Interpreti e ruoli
Leonardo Di Caprio (Rick Dalton), Brad Pitt (Cliff Booth), Margot Robbie . (Sharon Tate), Emile Hirsch (Jay Sebring), Margaret Qualley (Pussycat), Timothy Olyphant (James Stacy), Al Pacino (Marvin Schwarz), Kurt Russell (Randy), Luke Perry (Wayne Maunder), Julia Butters (Trudi Fraser), Damon Herriman (Charles Manson)
Soggetto
Los Angeles, 1969. Rick Dalton, attore di successo protagonista alla fine degli anni Cinquanta di popolari telefilm western, attraversa una fase di forte declino e Cliff Booth, sua controfigura e migliore amico, cerca di farsi largo nell’industria cinematografica…
Valutazione Pastorale
Esordiente con “Le Iene” nel 1992, per arrivare ai nove film conteggiati ad oggi, bisogna mettere sul conto di Quentin Tarantino, “Pulp Fiction” (1994); “Jackie Brown” (1997),” Kill Bill volume 1 e 2” (2002-2003); “Grindhouse – A prova di morte” (2007); “Bastardi senza gloria” (2009); “Django Unchained” (2012); “The Haiteful Eight” (2015); e “C’era una volta Hollywood” (2019).
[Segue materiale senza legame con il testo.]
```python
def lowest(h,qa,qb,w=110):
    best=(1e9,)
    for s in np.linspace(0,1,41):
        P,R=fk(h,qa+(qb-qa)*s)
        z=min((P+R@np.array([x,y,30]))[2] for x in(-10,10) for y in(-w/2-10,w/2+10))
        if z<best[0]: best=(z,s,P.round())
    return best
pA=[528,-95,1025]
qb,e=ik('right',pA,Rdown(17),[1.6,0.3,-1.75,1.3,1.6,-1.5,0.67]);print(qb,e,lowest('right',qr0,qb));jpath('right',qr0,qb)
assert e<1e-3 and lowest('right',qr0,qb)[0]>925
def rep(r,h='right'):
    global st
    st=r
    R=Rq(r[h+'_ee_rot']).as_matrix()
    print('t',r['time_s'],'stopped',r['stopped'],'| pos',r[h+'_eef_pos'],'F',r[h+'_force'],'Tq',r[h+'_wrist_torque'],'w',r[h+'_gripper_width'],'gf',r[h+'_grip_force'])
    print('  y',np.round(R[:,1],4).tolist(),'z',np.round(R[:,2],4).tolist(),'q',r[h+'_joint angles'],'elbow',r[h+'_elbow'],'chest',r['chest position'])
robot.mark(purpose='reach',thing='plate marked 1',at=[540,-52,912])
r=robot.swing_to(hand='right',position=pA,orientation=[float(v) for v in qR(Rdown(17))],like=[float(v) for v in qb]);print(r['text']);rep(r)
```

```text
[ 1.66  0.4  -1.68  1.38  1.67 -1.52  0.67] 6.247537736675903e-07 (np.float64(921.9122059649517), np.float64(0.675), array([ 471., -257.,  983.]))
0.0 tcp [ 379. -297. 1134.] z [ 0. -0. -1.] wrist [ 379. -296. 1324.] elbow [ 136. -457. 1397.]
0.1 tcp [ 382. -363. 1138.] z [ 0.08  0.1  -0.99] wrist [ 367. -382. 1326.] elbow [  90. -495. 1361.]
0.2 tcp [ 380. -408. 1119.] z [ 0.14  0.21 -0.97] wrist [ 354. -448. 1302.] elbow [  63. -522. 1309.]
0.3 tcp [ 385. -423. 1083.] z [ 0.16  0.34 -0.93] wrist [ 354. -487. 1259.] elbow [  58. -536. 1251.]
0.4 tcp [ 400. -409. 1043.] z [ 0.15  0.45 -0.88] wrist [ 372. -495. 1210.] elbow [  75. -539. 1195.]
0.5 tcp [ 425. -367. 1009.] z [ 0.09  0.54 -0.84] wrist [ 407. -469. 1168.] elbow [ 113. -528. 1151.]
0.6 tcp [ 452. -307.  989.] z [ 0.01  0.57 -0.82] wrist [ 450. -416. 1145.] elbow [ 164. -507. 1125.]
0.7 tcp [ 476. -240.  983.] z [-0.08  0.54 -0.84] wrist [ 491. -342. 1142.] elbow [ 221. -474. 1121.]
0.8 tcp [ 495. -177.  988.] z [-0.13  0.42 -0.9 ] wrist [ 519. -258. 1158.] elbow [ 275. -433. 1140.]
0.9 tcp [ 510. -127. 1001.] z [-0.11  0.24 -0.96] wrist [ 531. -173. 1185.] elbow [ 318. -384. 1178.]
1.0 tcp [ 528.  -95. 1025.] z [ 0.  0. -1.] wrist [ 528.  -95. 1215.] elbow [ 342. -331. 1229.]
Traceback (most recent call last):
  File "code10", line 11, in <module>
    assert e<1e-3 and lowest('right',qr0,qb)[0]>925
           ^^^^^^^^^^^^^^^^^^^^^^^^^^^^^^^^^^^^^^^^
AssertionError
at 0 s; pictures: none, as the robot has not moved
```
Si tratta di una filmografia densa, fin troppo sovraesposta, fin dall’inizio concentrata sui temi dell’azione, della violenza, di abbondanti efferatezze talvolta controllate talaltra molto sbrindellate. Tarantino è diventato negli anni l’autore di un cinema che più sottolineava certe situazioni individuali e collettive più le restituiva con il marchio della originalità. Riuscendo così a creare un mondo fantastico, autorevole e incisivo, segnato da personaggi forti e spietati, con non poche svolte nell’umorismo. Da questo punto di vista ogni film è un po’ la somma di tutti i precedenti. Così succede in questo grande affresco della Hollywood fine anni Sessanta. C’è un mondo, ci sono tanti mondi nell’universo di quegli anni, un periodo pieno di sussulti, di cambiamenti, nel cinema, nella storia, nella società. La California è un pianeta sterminato e a raccontarlo forse non bastano nemmeno i 161’ del questo film. Ci sono però cose, fatti, azioni, personaggi. C’è la parabola tra sconfitta e rivincita, tra fine e rinascita. C’è un mondo che finisce, mentre ne scorre il ricordo e forse il rimpianto. Il tutto avvolto in una grande, ariosa, svolazzante regia. Dal punto di vista pastorale, il film è da valutare come complesso, problematico e adatto per dibattiti.
Utilizzazione
Il film può essere utilizzato in programmazione ordinaria, sempre ricordando sia la durata (161’), sia alcuni passaggi eccessivamente crudi e pesanti. E’ presente però un umorismo folle e un po’ dissacratorio, una volontà di buttare tutto sul versante di quella immaginazione che è il traliccio portante della vera finzione cinematografica.